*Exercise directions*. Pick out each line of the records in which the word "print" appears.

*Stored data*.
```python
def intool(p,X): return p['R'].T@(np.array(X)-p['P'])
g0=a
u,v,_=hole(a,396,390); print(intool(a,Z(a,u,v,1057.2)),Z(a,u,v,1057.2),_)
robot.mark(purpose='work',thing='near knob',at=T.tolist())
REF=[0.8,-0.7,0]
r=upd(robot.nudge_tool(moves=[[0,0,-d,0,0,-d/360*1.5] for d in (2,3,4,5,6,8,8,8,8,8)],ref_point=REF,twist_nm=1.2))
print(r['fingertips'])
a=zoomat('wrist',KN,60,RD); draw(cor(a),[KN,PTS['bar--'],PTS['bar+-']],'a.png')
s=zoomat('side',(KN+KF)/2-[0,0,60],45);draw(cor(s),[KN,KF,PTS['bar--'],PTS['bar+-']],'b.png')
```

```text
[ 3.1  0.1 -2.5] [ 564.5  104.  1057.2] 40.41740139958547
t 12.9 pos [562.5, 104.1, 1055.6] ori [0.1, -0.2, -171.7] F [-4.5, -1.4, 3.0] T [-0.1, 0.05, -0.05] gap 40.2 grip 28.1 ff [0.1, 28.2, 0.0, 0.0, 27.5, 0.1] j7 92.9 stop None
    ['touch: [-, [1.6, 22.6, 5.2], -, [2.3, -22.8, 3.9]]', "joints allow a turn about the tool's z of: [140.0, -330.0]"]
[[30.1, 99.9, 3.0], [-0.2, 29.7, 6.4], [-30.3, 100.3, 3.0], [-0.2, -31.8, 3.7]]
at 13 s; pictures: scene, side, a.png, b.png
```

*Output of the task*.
u,v,_=hole(a,396,390); print(intool(a,Z(a,u,v,1057.2)),Z(a,u,v,1057.2),_)
print(r['fingertips'])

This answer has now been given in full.